Die Anti-Viren-Spezialisten von Sophos zählten in den ersten sechs Monaten des laufenden Jahres 4677 neue Viren, Würmer und Trojaner. Allerdings ist ihre Lebenserwartung im Internet recht kurz, sie verschwinden so schnell, wie sie gekommen sind. Nur eine geringe Anzahl von Schadprogrammen stellen eine wirkliche Gefahr dar. Diese sind aber so erfolgreich, dass weltweit in kurzer Zeit Millionen von PCs befallen und infiziert werden können.

Man unterscheidet drei Strategien: Viren können sich mit Hilfe eines Wirtsprogramms selbst reproduzieren, daher auch die Analogie zu ihren biologischen Namesvettern. Trojaner sind Programme, die neben der eigentlichen Funktion weitere, für den User nicht erkennbare Nebenfunktionen ausüben. Ähnlich wie Viren, können sich Würmer ebenfalls reproduzieren, benutzen dazu allerdings kein Wirtsprogramm.

Virus aus Deutschland die Nr. 1

Wurm und Computer
Computerwürmer können weltweit PCs lahm legenBild: dpa

Für Schlagzeilen und eine Menge Aufregung sorgte ein Schüler aus Waffensen an der Wümme im Bundesland Niedersachsen. Sven Jaschan ist der Programmierer der Computerschadprogramme NetSky und Sasser. Für 70 Prozent aller Schadprogramme, die im ersten Halbjahr 2004 durchs Netz geisterten, ist der Schüler aus Waffensen verantwortlich. "Es ist erschütternd, dass ein einzelner deutscher Teenager einen solch dramatischen Einfluss hatte," so Graham Cluley von Sophos. Der Sasser-Wurm und die verschiedenen Varianten des NetSky-Wurms waren die häufigsten PC-Krankheiten und dominieren die Wurm- und Virencharts des vergangenen Halbjahres.

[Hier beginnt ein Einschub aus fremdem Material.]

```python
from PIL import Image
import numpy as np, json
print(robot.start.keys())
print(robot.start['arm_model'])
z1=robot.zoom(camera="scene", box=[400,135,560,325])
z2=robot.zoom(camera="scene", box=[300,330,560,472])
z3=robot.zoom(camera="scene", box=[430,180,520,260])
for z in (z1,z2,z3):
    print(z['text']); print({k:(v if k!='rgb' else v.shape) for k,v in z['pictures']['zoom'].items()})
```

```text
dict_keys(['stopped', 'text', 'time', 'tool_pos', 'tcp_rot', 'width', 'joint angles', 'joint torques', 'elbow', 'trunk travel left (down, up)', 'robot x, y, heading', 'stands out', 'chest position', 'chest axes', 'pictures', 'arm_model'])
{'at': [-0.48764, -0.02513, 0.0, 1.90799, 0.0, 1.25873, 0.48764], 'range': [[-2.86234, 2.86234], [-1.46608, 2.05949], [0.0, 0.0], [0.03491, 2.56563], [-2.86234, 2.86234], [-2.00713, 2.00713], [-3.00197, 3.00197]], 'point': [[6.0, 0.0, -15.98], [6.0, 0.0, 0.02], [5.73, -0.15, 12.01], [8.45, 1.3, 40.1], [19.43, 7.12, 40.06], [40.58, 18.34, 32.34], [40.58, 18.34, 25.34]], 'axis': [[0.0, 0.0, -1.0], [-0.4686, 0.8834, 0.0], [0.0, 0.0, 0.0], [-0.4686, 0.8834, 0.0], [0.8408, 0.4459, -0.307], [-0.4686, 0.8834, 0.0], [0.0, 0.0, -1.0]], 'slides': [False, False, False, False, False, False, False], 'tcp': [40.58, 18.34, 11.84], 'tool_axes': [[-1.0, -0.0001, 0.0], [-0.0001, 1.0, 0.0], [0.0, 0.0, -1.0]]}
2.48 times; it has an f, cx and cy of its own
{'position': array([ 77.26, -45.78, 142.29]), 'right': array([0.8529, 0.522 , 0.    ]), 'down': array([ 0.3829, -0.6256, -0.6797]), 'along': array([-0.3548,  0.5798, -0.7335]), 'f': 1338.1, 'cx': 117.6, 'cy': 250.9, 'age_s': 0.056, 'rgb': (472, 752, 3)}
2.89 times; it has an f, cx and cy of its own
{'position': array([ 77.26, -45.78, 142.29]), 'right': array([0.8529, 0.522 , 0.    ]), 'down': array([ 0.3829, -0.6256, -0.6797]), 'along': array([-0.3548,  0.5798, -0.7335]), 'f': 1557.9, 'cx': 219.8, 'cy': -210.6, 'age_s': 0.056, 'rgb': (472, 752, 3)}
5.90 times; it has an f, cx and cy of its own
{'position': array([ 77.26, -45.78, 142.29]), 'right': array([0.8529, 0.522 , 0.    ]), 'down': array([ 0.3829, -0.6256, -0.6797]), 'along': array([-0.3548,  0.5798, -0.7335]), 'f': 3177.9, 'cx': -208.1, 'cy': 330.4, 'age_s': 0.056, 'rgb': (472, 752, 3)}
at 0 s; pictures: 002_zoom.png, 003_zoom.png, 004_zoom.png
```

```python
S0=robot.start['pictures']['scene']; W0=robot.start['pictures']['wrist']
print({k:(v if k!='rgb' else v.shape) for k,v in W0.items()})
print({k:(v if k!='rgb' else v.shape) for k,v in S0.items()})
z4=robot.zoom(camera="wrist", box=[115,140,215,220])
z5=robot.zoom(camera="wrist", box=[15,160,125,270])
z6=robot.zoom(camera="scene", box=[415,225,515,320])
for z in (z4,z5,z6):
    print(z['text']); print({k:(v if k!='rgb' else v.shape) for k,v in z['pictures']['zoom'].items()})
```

Jaschan machte sich eine bereits gepatchte Sicherheitslücke von Microsoft in den Betriebssystemen Windows XP und Windows 2000 zu nutze. Sasser verbreitete sich nicht wie üblich via E-Mail-Anhang, sondern direkt von PC zu PC. Eine schlichte Internetverbindung reichte aus, um nicht geschützte Windows-PC zu infizieren. Nachdem der PC erfolgreich infiziert war, startete der Wurm gleichzeitig 128 Angriffsversuche ins Internet oder ins lokale Netzwerk.

Gut gegen böse

Die Grundidee des jungen Mannes aus Waffensen war die Programmierung eines "guten" Wurms, der im Netz auf die Jagd nach "bösen" Würmern gehen sollte. Das Ziel des Programms war es, MyDoom und Bagle-Wurmprogramme, die damals im Internet ihr Unwesen trieben, unschädlich zu machen. NetSky und später auch Sasser schlichen sich durchs Netz, infizierten Systeme und begannen dann mit ihren "Reinigungsarbeiten".

Ohrfeige für Microsoft

Die Frage ist, ob die selbst ernannten Internetpolizisten wie Sven Jaschan das nötige programmiertechnische Verständnis mitbringen, um mit ihren Programmen keinen Schaden anzurichten. Sasser fuhr infizierte Systeme herunter und dann wieder hoch. Nach Angaben des Programmierers war das nicht geplant, aber er konnte den Fehler nicht finden. Dies jedoch hinderte ihn nicht an der Verbreitung seines Geschöpfs.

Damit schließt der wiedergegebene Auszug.